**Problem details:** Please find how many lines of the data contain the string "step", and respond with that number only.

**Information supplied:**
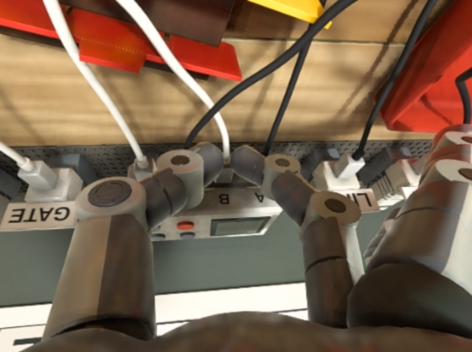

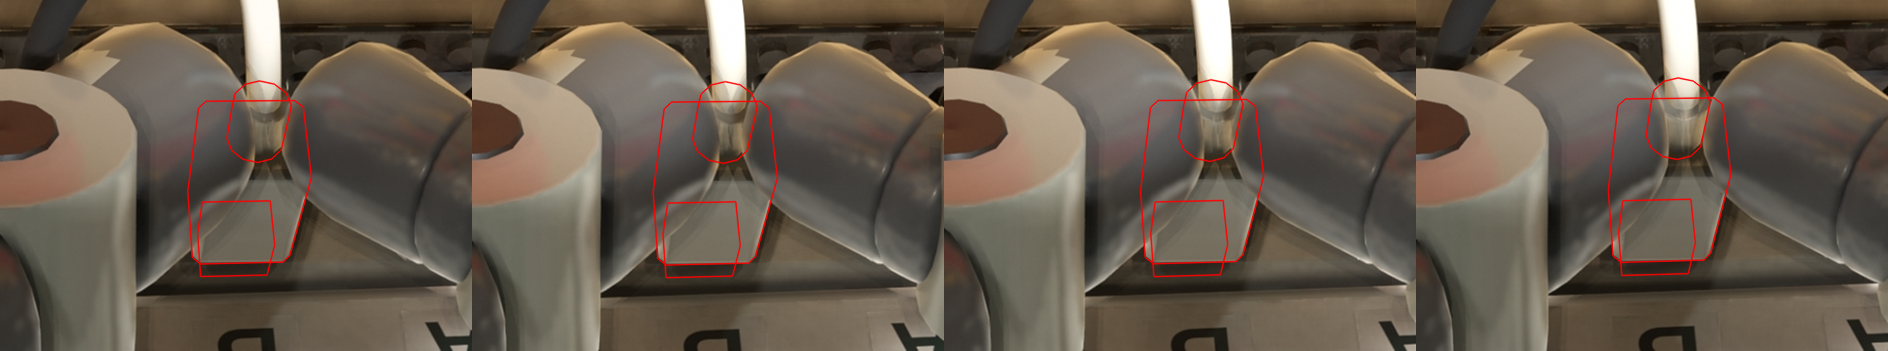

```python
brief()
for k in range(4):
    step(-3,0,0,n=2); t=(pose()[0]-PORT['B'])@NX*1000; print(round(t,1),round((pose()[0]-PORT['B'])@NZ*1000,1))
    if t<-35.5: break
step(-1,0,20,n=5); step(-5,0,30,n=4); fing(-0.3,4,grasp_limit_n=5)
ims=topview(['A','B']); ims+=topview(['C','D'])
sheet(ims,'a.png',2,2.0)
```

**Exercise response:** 2